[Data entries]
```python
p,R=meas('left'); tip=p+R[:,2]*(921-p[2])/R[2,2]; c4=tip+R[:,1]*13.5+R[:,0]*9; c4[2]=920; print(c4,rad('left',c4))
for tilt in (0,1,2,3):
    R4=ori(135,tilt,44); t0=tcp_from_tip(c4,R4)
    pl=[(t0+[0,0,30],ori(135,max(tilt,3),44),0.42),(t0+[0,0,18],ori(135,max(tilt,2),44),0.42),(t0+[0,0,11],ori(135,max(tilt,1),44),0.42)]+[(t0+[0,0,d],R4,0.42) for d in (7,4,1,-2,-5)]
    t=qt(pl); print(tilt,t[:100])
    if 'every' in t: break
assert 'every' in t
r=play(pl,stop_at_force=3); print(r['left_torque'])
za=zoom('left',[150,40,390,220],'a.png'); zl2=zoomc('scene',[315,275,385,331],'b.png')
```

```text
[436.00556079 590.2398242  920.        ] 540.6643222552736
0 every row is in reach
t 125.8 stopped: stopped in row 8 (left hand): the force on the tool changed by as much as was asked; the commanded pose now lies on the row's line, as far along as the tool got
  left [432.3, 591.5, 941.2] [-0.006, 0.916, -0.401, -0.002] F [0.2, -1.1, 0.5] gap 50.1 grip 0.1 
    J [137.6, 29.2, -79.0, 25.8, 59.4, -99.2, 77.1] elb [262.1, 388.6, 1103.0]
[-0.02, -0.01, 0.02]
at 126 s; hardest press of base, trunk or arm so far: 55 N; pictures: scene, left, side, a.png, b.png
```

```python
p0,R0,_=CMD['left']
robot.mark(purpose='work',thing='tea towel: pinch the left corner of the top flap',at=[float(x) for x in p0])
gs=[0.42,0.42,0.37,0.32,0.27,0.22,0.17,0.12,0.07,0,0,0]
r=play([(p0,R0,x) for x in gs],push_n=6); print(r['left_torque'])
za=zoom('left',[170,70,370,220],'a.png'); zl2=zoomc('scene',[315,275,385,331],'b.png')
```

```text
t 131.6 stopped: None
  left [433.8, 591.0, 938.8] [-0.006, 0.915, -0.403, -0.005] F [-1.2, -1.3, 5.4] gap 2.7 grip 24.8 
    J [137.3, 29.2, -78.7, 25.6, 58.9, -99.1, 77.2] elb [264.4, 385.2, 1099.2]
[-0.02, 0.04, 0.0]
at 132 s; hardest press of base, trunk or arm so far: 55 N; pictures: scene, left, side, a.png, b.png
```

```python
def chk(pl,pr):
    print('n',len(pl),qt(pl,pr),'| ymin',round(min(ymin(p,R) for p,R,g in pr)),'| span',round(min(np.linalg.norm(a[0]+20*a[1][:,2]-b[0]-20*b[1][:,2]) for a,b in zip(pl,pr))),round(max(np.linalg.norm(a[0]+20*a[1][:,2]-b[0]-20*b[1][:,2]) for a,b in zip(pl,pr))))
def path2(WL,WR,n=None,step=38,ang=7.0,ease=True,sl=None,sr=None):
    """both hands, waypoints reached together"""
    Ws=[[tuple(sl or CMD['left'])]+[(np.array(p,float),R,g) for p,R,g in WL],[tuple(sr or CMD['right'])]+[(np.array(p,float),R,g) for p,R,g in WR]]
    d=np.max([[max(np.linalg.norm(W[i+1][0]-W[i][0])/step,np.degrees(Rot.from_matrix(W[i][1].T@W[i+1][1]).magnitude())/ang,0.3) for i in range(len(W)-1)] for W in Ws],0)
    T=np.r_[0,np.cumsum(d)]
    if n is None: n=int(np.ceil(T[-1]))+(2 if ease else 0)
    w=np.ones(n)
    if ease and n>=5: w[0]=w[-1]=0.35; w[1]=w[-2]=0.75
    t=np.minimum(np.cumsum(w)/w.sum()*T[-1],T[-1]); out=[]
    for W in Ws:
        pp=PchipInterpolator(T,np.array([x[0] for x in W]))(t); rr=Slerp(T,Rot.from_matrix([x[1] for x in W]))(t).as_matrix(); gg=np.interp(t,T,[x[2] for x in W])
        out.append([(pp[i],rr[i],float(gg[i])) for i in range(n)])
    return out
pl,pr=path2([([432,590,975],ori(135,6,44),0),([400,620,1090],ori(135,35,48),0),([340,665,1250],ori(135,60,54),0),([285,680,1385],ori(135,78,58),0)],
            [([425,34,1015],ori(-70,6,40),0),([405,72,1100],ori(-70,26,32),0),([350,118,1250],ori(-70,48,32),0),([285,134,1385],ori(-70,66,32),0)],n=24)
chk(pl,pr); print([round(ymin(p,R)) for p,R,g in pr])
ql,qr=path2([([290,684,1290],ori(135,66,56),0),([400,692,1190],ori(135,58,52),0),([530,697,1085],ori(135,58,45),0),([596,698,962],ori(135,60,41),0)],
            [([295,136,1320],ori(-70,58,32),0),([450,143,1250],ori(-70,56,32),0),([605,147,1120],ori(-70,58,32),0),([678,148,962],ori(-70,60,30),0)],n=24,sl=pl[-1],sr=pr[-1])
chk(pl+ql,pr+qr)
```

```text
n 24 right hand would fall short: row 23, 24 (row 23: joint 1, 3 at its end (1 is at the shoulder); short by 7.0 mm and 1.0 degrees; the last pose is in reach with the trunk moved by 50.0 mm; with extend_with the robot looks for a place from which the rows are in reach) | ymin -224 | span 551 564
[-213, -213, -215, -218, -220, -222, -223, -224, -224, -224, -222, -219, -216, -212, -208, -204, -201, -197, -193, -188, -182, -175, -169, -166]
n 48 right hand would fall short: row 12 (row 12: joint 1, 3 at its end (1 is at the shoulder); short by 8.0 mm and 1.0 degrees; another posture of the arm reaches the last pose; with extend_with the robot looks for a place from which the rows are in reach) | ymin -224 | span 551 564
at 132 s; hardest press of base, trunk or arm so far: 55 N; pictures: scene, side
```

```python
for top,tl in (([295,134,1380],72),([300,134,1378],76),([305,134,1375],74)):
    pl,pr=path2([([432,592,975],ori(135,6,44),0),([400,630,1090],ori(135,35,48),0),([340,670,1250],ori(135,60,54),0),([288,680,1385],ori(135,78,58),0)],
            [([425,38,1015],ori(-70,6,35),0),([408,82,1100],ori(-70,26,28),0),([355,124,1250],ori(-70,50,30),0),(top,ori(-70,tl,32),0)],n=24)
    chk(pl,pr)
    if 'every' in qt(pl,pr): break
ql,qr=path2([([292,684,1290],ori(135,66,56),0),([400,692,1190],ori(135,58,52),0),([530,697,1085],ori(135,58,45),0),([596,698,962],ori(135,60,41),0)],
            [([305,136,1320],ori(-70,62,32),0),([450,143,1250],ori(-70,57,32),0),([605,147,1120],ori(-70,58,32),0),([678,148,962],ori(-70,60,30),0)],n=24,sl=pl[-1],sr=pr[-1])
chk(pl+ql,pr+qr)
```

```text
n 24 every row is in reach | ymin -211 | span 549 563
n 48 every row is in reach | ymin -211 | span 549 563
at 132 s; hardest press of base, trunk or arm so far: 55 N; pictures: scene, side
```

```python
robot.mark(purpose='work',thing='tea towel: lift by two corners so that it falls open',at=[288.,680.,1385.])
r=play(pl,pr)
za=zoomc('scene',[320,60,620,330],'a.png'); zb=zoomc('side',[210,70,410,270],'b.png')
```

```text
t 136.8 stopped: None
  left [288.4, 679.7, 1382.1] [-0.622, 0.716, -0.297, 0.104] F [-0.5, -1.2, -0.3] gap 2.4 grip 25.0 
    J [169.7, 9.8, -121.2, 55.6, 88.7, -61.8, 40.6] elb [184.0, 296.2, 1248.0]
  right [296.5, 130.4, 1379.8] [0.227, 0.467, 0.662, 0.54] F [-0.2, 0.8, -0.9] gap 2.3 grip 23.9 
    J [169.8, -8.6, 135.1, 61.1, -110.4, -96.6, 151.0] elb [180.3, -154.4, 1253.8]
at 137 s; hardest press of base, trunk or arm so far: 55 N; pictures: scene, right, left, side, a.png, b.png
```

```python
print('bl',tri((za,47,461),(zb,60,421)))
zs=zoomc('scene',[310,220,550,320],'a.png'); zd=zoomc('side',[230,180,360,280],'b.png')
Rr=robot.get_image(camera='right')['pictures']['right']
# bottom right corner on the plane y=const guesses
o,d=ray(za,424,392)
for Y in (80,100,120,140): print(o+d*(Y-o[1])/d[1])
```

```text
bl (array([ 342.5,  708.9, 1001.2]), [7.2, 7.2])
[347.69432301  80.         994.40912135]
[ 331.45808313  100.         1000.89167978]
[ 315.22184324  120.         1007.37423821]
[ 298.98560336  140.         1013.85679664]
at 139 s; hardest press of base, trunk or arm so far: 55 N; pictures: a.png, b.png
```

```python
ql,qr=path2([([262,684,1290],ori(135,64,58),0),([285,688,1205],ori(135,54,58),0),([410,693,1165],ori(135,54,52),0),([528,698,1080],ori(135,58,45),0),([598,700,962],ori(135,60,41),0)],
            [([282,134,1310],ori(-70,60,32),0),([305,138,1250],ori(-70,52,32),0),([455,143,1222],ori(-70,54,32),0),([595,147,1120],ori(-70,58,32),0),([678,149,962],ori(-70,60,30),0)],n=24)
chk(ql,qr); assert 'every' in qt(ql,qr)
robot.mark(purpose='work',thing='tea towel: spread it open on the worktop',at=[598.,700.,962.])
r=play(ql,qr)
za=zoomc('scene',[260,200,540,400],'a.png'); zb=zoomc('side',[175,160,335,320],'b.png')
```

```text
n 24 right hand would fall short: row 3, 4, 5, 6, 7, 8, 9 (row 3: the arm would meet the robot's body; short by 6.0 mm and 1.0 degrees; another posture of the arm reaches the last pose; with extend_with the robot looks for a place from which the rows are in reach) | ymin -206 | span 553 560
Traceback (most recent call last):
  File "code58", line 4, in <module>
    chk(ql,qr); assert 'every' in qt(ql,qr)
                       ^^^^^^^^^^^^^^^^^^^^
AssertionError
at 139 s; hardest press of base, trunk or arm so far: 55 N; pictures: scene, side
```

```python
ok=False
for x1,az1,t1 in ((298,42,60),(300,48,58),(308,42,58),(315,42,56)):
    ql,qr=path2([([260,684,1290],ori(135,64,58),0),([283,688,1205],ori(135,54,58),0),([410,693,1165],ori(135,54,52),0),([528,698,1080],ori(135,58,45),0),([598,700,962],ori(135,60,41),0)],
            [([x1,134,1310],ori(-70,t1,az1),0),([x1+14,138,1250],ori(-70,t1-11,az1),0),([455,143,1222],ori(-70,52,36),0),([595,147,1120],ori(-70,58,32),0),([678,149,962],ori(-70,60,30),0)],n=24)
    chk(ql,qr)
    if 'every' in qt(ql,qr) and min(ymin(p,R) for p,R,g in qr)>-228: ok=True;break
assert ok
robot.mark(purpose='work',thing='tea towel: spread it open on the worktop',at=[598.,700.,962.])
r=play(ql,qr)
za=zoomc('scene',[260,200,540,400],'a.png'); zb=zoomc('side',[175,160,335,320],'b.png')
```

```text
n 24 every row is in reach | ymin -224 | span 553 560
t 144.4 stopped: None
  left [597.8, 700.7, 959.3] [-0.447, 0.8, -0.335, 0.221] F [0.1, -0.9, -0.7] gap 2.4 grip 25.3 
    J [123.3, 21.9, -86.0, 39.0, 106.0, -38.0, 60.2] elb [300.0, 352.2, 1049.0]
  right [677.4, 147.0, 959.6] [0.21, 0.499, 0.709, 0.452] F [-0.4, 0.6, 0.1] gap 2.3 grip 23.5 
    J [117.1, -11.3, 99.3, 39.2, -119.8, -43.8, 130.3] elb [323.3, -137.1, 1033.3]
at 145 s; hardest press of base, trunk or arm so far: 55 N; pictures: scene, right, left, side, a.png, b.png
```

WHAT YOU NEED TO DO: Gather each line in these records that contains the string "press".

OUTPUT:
at 126 s; hardest press of base, trunk or arm so far: 55 N; pictures: scene, left, side, a.png, b.png
at 132 s; hardest press of base, trunk or arm so far: 55 N; pictures: scene, left, side, a.png, b.png
at 132 s; hardest press of base, trunk or arm so far: 55 N; pictures: scene, side
at 132 s; hardest press of base, trunk or arm so far: 55 N; pictures: scene, side
at 137 s; hardest press of base, trunk or arm so far: 55 N; pictures: scene, right, left, side, a.png, b.png
at 139 s; hardest press of base, trunk or arm so far: 55 N; pictures: a.png, b.png
at 139 s; hardest press of base, trunk or arm so far: 55 N; pictures: scene, side
at 145 s; hardest press of base, trunk or arm so far: 55 N; pictures: scene, right, left, side, a.png, b.png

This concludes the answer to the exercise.